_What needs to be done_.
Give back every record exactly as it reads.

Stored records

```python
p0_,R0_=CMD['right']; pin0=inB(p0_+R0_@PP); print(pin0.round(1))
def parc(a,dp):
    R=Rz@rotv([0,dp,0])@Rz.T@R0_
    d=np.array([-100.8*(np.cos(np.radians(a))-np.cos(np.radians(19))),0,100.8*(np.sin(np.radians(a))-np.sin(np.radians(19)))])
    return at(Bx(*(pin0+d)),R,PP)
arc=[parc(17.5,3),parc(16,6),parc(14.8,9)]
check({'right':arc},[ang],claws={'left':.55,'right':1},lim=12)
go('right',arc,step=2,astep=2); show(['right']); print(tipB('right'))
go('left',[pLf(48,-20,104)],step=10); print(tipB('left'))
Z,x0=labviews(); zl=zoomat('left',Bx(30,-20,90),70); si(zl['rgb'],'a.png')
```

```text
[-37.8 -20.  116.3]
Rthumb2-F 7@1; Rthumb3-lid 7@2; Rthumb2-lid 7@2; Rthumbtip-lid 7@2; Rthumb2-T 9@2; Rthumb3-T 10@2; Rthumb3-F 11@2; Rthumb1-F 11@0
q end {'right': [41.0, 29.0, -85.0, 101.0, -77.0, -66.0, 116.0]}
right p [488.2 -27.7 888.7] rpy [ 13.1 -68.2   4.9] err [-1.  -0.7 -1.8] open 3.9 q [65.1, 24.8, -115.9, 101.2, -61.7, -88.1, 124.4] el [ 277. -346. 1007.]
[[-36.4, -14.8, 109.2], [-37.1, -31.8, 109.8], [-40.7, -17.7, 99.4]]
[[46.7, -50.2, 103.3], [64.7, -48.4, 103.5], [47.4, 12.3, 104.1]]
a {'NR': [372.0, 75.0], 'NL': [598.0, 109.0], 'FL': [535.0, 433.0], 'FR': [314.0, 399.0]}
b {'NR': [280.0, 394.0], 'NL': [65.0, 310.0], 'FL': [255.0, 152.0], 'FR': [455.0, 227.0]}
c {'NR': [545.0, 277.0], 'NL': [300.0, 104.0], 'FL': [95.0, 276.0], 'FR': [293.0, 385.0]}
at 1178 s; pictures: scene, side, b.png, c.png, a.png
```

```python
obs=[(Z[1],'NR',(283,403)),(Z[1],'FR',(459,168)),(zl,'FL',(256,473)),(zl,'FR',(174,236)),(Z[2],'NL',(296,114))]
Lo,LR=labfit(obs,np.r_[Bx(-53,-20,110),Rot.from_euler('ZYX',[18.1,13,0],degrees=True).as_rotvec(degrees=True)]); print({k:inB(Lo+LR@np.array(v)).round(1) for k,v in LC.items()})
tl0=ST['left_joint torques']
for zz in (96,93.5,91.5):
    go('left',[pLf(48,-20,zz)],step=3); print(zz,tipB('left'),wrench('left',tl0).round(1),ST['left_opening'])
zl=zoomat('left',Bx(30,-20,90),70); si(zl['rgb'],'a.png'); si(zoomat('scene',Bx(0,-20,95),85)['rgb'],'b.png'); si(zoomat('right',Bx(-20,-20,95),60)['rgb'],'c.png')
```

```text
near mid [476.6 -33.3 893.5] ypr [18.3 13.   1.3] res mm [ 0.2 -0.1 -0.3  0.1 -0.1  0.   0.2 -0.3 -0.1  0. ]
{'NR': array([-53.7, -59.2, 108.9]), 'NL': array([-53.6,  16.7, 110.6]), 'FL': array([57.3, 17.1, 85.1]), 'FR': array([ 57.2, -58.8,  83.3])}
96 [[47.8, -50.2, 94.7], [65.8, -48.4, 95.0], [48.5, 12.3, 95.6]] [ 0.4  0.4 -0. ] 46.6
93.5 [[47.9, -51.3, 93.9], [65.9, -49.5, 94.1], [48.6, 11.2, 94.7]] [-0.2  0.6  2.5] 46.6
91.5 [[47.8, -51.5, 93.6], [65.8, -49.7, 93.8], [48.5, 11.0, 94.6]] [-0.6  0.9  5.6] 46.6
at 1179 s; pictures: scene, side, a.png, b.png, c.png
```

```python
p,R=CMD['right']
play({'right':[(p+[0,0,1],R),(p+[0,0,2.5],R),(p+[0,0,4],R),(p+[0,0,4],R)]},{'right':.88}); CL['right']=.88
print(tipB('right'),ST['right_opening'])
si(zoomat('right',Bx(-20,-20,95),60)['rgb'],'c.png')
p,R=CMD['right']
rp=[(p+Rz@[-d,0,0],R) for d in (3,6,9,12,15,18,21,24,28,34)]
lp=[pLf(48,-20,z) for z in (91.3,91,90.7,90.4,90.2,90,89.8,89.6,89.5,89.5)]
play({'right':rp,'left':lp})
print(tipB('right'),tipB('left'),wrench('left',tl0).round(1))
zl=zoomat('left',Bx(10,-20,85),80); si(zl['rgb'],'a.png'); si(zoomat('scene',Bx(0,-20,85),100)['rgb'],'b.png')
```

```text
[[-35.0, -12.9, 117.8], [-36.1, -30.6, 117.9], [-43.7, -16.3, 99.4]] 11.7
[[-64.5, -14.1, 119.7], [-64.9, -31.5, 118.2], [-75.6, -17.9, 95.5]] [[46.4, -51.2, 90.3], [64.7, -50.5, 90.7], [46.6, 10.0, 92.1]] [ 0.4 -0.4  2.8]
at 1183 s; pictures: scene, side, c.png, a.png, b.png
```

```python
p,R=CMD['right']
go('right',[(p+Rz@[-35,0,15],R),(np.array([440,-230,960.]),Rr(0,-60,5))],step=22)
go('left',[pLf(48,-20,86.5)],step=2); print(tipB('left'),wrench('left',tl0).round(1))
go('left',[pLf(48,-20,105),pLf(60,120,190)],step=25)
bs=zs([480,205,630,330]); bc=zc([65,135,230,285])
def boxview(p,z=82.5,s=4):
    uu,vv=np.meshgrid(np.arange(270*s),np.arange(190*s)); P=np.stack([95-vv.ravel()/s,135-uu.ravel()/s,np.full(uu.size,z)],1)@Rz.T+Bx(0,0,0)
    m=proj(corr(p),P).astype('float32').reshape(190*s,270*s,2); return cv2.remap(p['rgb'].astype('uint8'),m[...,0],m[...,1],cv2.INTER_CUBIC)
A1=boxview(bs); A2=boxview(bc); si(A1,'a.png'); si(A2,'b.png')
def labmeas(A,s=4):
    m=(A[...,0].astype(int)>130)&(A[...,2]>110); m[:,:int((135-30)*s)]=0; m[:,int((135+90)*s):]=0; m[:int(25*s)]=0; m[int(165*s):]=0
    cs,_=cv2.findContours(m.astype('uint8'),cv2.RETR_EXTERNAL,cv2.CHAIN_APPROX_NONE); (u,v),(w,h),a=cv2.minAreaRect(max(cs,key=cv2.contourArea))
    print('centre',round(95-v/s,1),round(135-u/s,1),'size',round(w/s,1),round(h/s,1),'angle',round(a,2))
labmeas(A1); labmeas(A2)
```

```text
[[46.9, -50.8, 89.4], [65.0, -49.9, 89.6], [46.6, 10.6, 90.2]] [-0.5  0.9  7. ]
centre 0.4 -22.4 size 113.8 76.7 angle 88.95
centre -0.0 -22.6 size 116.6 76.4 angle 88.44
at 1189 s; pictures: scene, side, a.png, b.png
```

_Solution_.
```python
p0_,R0_=CMD['right']; pin0=inB(p0_+R0_@PP); print(pin0.round(1))
def parc(a,dp):
    R=Rz@rotv([0,dp,0])@Rz.T@R0_
    d=np.array([-100.8*(np.cos(np.radians(a))-np.cos(np.radians(19))),0,100.8*(np.sin(np.radians(a))-np.sin(np.radians(19)))])
    return at(Bx(*(pin0+d)),R,PP)
arc=[parc(17.5,3),parc(16,6),parc(14.8,9)]
check({'right':arc},[ang],claws={'left':.55,'right':1},lim=12)
go('right',arc,step=2,astep=2); show(['right']); print(tipB('right'))
go('left',[pLf(48,-20,104)],step=10); print(tipB('left'))
Z,x0=labviews(); zl=zoomat('left',Bx(30,-20,90),70); si(zl['rgb'],'a.png')
```

```text
[-37.8 -20.  116.3]
Rthumb2-F 7@1; Rthumb3-lid 7@2; Rthumb2-lid 7@2; Rthumbtip-lid 7@2; Rthumb2-T 9@2; Rthumb3-T 10@2; Rthumb3-F 11@2; Rthumb1-F 11@0
q end {'right': [41.0, 29.0, -85.0, 101.0, -77.0, -66.0, 116.0]}
right p [488.2 -27.7 888.7] rpy [ 13.1 -68.2   4.9] err [-1.  -0.7 -1.8] open 3.9 q [65.1, 24.8, -115.9, 101.2, -61.7, -88.1, 124.4] el [ 277. -346. 1007.]
[[-36.4, -14.8, 109.2], [-37.1, -31.8, 109.8], [-40.7, -17.7, 99.4]]
[[46.7, -50.2, 103.3], [64.7, -48.4, 103.5], [47.4, 12.3, 104.1]]
a {'NR': [372.0, 75.0], 'NL': [598.0, 109.0], 'FL': [535.0, 433.0], 'FR': [314.0, 399.0]}
b {'NR': [280.0, 394.0], 'NL': [65.0, 310.0], 'FL': [255.0, 152.0], 'FR': [455.0, 227.0]}
c {'NR': [545.0, 277.0], 'NL': [300.0, 104.0], 'FL': [95.0, 276.0], 'FR': [293.0, 385.0]}
at 1178 s; pictures: scene, side, b.png, c.png, a.png
```

```python
obs=[(Z[1],'NR',(283,403)),(Z[1],'FR',(459,168)),(zl,'FL',(256,473)),(zl,'FR',(174,236)),(Z[2],'NL',(296,114))]
Lo,LR=labfit(obs,np.r_[Bx(-53,-20,110),Rot.from_euler('ZYX',[18.1,13,0],degrees=True).as_rotvec(degrees=True)]); print({k:inB(Lo+LR@np.array(v)).round(1) for k,v in LC.items()})
tl0=ST['left_joint torques']
for zz in (96,93.5,91.5):
    go('left',[pLf(48,-20,zz)],step=3); print(zz,tipB('left'),wrench('left',tl0).round(1),ST['left_opening'])
zl=zoomat('left',Bx(30,-20,90),70); si(zl['rgb'],'a.png'); si(zoomat('scene',Bx(0,-20,95),85)['rgb'],'b.png'); si(zoomat('right',Bx(-20,-20,95),60)['rgb'],'c.png')
```

```text
near mid [476.6 -33.3 893.5] ypr [18.3 13.   1.3] res mm [ 0.2 -0.1 -0.3  0.1 -0.1  0.   0.2 -0.3 -0.1  0. ]
{'NR': array([-53.7, -59.2, 108.9]), 'NL': array([-53.6,  16.7, 110.6]), 'FL': array([57.3, 17.1, 85.1]), 'FR': array([ 57.2, -58.8,  83.3])}
96 [[47.8, -50.2, 94.7], [65.8, -48.4, 95.0], [48.5, 12.3, 95.6]] [ 0.4  0.4 -0. ] 46.6
93.5 [[47.9, -51.3, 93.9], [65.9, -49.5, 94.1], [48.6, 11.2, 94.7]] [-0.2  0.6  2.5] 46.6
91.5 [[47.8, -51.5, 93.6], [65.8, -49.7, 93.8], [48.5, 11.0, 94.6]] [-0.6  0.9  5.6] 46.6
at 1179 s; pictures: scene, side, a.png, b.png, c.png
```

```python
p,R=CMD['right']
play({'right':[(p+[0,0,1],R),(p+[0,0,2.5],R),(p+[0,0,4],R),(p+[0,0,4],R)]},{'right':.88}); CL['right']=.88
print(tipB('right'),ST['right_opening'])
si(zoomat('right',Bx(-20,-20,95),60)['rgb'],'c.png')
p,R=CMD['right']
rp=[(p+Rz@[-d,0,0],R) for d in (3,6,9,12,15,18,21,24,28,34)]
lp=[pLf(48,-20,z) for z in (91.3,91,90.7,90.4,90.2,90,89.8,89.6,89.5,89.5)]
play({'right':rp,'left':lp})
print(tipB('right'),tipB('left'),wrench('left',tl0).round(1))
zl=zoomat('left',Bx(10,-20,85),80); si(zl['rgb'],'a.png'); si(zoomat('scene',Bx(0,-20,85),100)['rgb'],'b.png')
```

```text
[[-35.0, -12.9, 117.8], [-36.1, -30.6, 117.9], [-43.7, -16.3, 99.4]] 11.7
[[-64.5, -14.1, 119.7], [-64.9, -31.5, 118.2], [-75.6, -17.9, 95.5]] [[46.4, -51.2, 90.3], [64.7, -50.5, 90.7], [46.6, 10.0, 92.1]] [ 0.4 -0.4  2.8]
at 1183 s; pictures: scene, side, c.png, a.png, b.png
```

```python
p,R=CMD['right']
go('right',[(p+Rz@[-35,0,15],R),(np.array([440,-230,960.]),Rr(0,-60,5))],step=22)
go('left',[pLf(48,-20,86.5)],step=2); print(tipB('left'),wrench('left',tl0).round(1))
go('left',[pLf(48,-20,105),pLf(60,120,190)],step=25)
bs=zs([480,205,630,330]); bc=zc([65,135,230,285])
def boxview(p,z=82.5,s=4):
    uu,vv=np.meshgrid(np.arange(270*s),np.arange(190*s)); P=np.stack([95-vv.ravel()/s,135-uu.ravel()/s,np.full(uu.size,z)],1)@Rz.T+Bx(0,0,0)
    m=proj(corr(p),P).astype('float32').reshape(190*s,270*s,2); return cv2.remap(p['rgb'].astype('uint8'),m[...,0],m[...,1],cv2.INTER_CUBIC)
A1=boxview(bs); A2=boxview(bc); si(A1,'a.png'); si(A2,'b.png')
def labmeas(A,s=4):
    m=(A[...,0].astype(int)>130)&(A[...,2]>110); m[:,:int((135-30)*s)]=0; m[:,int((135+90)*s):]=0; m[:int(25*s)]=0; m[int(165*s):]=0
    cs,_=cv2.findContours(m.astype('uint8'),cv2.RETR_EXTERNAL,cv2.CHAIN_APPROX_NONE); (u,v),(w,h),a=cv2.minAreaRect(max(cs,key=cv2.contourArea))
    print('centre',round(95-v/s,1),round(135-u/s,1),'size',round(w/s,1),round(h/s,1),'angle',round(a,2))
labmeas(A1); labmeas(A2)
```

```text
[[46.9, -50.8, 89.4], [65.0, -49.9, 89.6], [46.6, 10.6, 90.2]] [-0.5  0.9  7. ]
centre 0.4 -22.4 size 113.8 76.7 angle 88.95
centre -0.0 -22.6 size 116.6 76.4 angle 88.44
at 1189 s; pictures: scene, side, a.png, b.png
```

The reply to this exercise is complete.